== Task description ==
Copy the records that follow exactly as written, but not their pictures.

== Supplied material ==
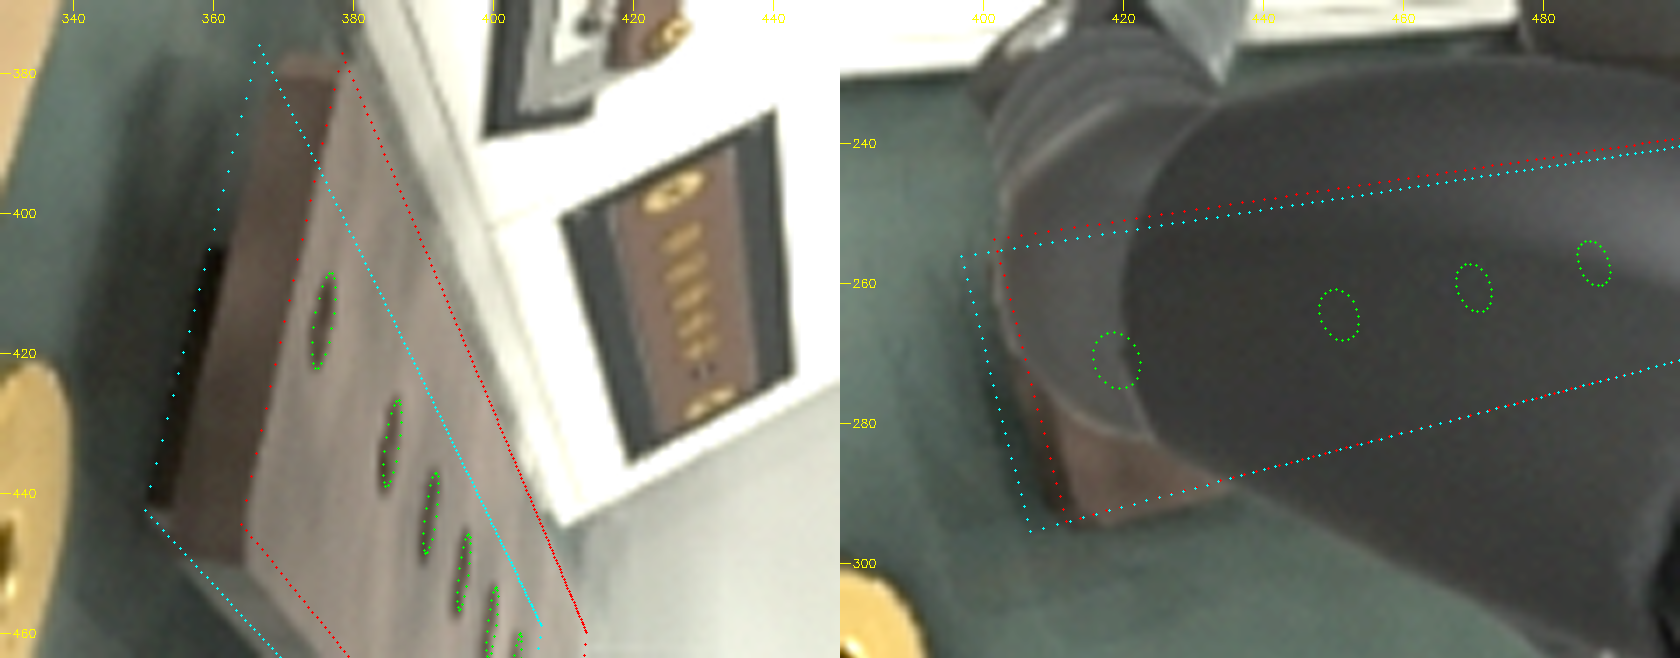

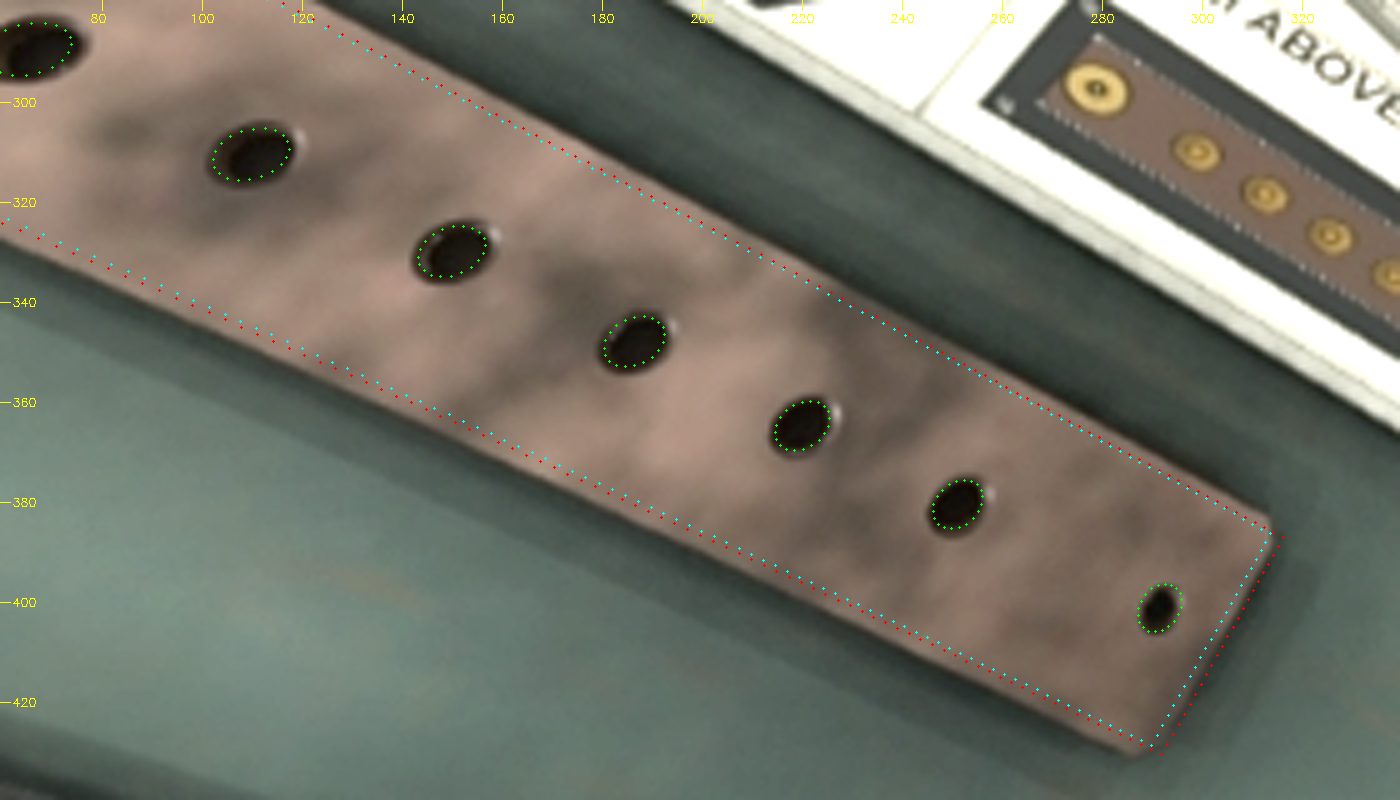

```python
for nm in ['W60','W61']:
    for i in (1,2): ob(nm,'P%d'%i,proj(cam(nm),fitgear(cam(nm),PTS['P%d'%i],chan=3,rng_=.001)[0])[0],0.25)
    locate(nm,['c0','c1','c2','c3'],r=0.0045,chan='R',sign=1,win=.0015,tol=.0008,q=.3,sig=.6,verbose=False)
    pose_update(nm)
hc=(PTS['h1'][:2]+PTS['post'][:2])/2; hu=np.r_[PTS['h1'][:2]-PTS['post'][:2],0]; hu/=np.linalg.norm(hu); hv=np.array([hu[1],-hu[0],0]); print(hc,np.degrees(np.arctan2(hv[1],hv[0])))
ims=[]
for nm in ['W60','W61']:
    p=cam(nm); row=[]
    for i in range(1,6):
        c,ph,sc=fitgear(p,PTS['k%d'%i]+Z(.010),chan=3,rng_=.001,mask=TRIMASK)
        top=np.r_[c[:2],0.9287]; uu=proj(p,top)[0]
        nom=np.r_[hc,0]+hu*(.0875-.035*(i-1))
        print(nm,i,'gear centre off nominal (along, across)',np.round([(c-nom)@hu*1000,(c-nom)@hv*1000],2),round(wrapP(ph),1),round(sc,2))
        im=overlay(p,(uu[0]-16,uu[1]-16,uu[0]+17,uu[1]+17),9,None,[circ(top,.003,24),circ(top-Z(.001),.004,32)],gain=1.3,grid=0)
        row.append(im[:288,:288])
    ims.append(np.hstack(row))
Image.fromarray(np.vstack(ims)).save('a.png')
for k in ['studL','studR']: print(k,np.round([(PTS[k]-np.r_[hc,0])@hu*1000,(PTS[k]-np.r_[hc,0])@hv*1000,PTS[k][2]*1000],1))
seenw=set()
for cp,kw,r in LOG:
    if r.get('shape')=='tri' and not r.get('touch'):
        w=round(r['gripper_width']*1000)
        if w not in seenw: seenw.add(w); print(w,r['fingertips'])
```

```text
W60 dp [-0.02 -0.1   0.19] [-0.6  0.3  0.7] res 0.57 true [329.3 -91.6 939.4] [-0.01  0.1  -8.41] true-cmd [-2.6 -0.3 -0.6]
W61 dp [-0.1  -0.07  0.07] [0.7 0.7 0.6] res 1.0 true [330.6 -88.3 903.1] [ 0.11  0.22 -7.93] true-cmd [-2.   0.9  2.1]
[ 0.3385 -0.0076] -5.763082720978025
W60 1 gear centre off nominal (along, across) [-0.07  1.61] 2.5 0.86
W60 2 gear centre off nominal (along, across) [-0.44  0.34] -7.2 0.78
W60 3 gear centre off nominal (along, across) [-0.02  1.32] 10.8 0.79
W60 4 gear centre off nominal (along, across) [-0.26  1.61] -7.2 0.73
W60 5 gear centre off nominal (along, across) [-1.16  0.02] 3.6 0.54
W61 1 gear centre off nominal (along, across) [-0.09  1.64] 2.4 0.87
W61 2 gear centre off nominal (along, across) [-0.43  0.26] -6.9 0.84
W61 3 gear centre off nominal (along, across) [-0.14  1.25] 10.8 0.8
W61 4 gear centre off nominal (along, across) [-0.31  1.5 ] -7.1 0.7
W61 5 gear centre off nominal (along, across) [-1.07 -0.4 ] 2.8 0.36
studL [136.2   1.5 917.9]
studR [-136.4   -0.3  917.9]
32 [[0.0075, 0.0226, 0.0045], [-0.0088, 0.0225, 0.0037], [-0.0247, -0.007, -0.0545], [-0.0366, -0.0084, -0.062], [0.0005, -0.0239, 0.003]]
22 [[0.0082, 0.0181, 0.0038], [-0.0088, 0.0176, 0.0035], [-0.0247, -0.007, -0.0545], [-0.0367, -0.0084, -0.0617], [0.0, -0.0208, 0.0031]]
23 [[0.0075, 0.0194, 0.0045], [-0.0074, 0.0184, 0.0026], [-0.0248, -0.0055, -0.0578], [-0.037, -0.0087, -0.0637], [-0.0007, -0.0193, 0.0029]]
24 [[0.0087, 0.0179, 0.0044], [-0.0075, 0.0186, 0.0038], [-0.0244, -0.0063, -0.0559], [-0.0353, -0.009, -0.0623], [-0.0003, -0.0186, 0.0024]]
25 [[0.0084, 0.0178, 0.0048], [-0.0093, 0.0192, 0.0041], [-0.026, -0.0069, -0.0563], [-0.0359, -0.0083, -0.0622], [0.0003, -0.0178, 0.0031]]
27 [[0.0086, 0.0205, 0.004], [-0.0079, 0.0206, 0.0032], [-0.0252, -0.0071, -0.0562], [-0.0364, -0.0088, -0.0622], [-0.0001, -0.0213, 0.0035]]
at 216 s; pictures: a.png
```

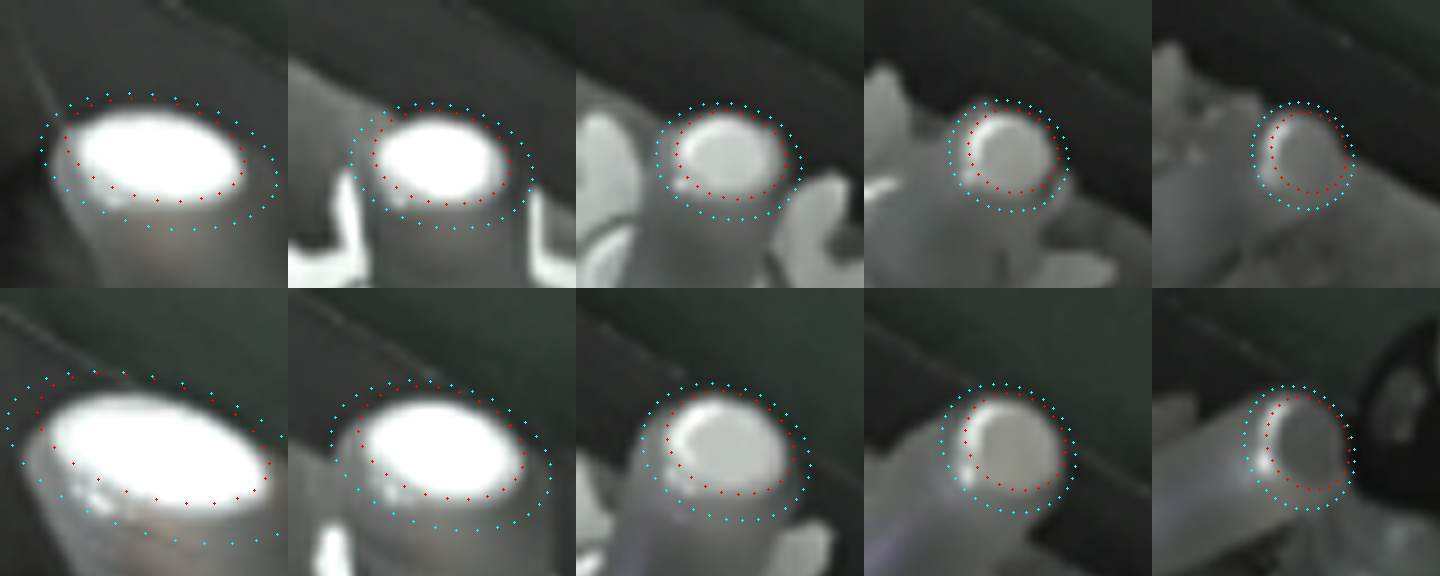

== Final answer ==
```python
for nm in ['W60','W61']:
    for i in (1,2): ob(nm,'P%d'%i,proj(cam(nm),fitgear(cam(nm),PTS['P%d'%i],chan=3,rng_=.001)[0])[0],0.25)
    locate(nm,['c0','c1','c2','c3'],r=0.0045,chan='R',sign=1,win=.0015,tol=.0008,q=.3,sig=.6,verbose=False)
    pose_update(nm)
hc=(PTS['h1'][:2]+PTS['post'][:2])/2; hu=np.r_[PTS['h1'][:2]-PTS['post'][:2],0]; hu/=np.linalg.norm(hu); hv=np.array([hu[1],-hu[0],0]); print(hc,np.degrees(np.arctan2(hv[1],hv[0])))
ims=[]
for nm in ['W60','W61']:
    p=cam(nm); row=[]
    for i in range(1,6):
        c,ph,sc=fitgear(p,PTS['k%d'%i]+Z(.010),chan=3,rng_=.001,mask=TRIMASK)
        top=np.r_[c[:2],0.9287]; uu=proj(p,top)[0]
        nom=np.r_[hc,0]+hu*(.0875-.035*(i-1))
        print(nm,i,'gear centre off nominal (along, across)',np.round([(c-nom)@hu*1000,(c-nom)@hv*1000],2),round(wrapP(ph),1),round(sc,2))
        im=overlay(p,(uu[0]-16,uu[1]-16,uu[0]+17,uu[1]+17),9,None,[circ(top,.003,24),circ(top-Z(.001),.004,32)],gain=1.3,grid=0)
        row.append(im[:288,:288])
    ims.append(np.hstack(row))
Image.fromarray(np.vstack(ims)).save('a.png')
for k in ['studL','studR']: print(k,np.round([(PTS[k]-np.r_[hc,0])@hu*1000,(PTS[k]-np.r_[hc,0])@hv*1000,PTS[k][2]*1000],1))
seenw=set()
for cp,kw,r in LOG:
    if r.get('shape')=='tri' and not r.get('touch'):
        w=round(r['gripper_width']*1000)
        if w not in seenw: seenw.add(w); print(w,r['fingertips'])
```

```text
W60 dp [-0.02 -0.1   0.19] [-0.6  0.3  0.7] res 0.57 true [329.3 -91.6 939.4] [-0.01  0.1  -8.41] true-cmd [-2.6 -0.3 -0.6]
W61 dp [-0.1  -0.07  0.07] [0.7 0.7 0.6] res 1.0 true [330.6 -88.3 903.1] [ 0.11  0.22 -7.93] true-cmd [-2.   0.9  2.1]
[ 0.3385 -0.0076] -5.763082720978025
W60 1 gear centre off nominal (along, across) [-0.07  1.61] 2.5 0.86
W60 2 gear centre off nominal (along, across) [-0.44  0.34] -7.2 0.78
W60 3 gear centre off nominal (along, across) [-0.02  1.32] 10.8 0.79
W60 4 gear centre off nominal (along, across) [-0.26  1.61] -7.2 0.73
W60 5 gear centre off nominal (along, across) [-1.16  0.02] 3.6 0.54
W61 1 gear centre off nominal (along, across) [-0.09  1.64] 2.4 0.87
W61 2 gear centre off nominal (along, across) [-0.43  0.26] -6.9 0.84
W61 3 gear centre off nominal (along, across) [-0.14  1.25] 10.8 0.8
W61 4 gear centre off nominal (along, across) [-0.31  1.5 ] -7.1 0.7
W61 5 gear centre off nominal (along, across) [-1.07 -0.4 ] 2.8 0.36
studL [136.2   1.5 917.9]
studR [-136.4   -0.3  917.9]
32 [[0.0075, 0.0226, 0.0045], [-0.0088, 0.0225, 0.0037], [-0.0247, -0.007, -0.0545], [-0.0366, -0.0084, -0.062], [0.0005, -0.0239, 0.003]]
22 [[0.0082, 0.0181, 0.0038], [-0.0088, 0.0176, 0.0035], [-0.0247, -0.007, -0.0545], [-0.0367, -0.0084, -0.0617], [0.0, -0.0208, 0.0031]]
23 [[0.0075, 0.0194, 0.0045], [-0.0074, 0.0184, 0.0026], [-0.0248, -0.0055, -0.0578], [-0.037, -0.0087, -0.0637], [-0.0007, -0.0193, 0.0029]]
24 [[0.0087, 0.0179, 0.0044], [-0.0075, 0.0186, 0.0038], [-0.0244, -0.0063, -0.0559], [-0.0353, -0.009, -0.0623], [-0.0003, -0.0186, 0.0024]]
25 [[0.0084, 0.0178, 0.0048], [-0.0093, 0.0192, 0.0041], [-0.026, -0.0069, -0.0563], [-0.0359, -0.0083, -0.0622], [0.0003, -0.0178, 0.0031]]
27 [[0.0086, 0.0205, 0.004], [-0.0079, 0.0206, 0.0032], [-0.0252, -0.0071, -0.0562], [-0.0364, -0.0088, -0.0622], [-0.0001, -0.0213, 0.0035]]
at 216 s; pictures: a.png
```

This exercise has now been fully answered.